サスペンスフルに切り替わる電話、手紙と一気に広がる壮大な海。バイクで走るルシアの目の前に明るく煌びやかな海が広がる。
走る彼女、走るロレンソ、その臨場感はカメラの揺れではなく顔が揺れてぼやけることで感じさせる。一気にセックスだらけの幸せな日々の映像になる。

ロレンソは作家であり、物語の中で、現実から妄想を膨らませたストーリーを書いている。それを映像化し、現実と交差してくるので、物語は複雑化していく。
さらには現実が物語を超える展開をみせ、時系列もいったりきたりし、同時にエレナのエピソードも重なり合うので、現実と物語の境界線がぼやけてくる。

性全開ではあるが、トーンは開放的でありながら、サスペンスフルで、海の透ける透明感の色彩バランスが時間により顔を変え、みずみずしい愛の物語を縁取っている。

徐々にエレナやカルロスの関係は明かされていく。しかし本作は「穴に落ちれば、物語の途中に戻れ、そこから自分の好きな方向に変えれて、また始められる。
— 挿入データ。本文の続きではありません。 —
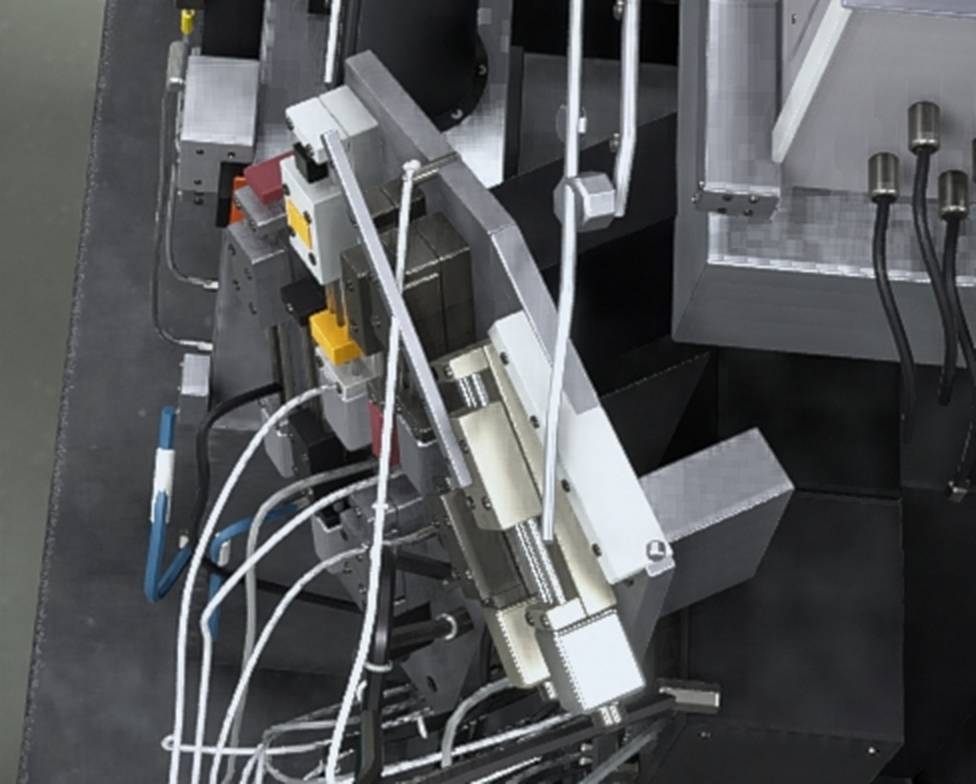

」というテーマの上成り立っている。物語の糸が繋がったところで、また戻り、やり直していくのだ。複雑化されたパラレルワールドを堪能しながら、物語の迷子になるのが心地よい。迷えば巻き戻してまた始めればよい。また別の解釈が生まれ、何倍も物語を楽しめるのだ。

ロレンソの小説の編集者演じるハビエル・カマラは少ない出番ながらも、やはり独特の同性愛臭がただよってるのがいい。彼のファンの私としてはそんな彼をみるだけで、充分に満足できる作品である。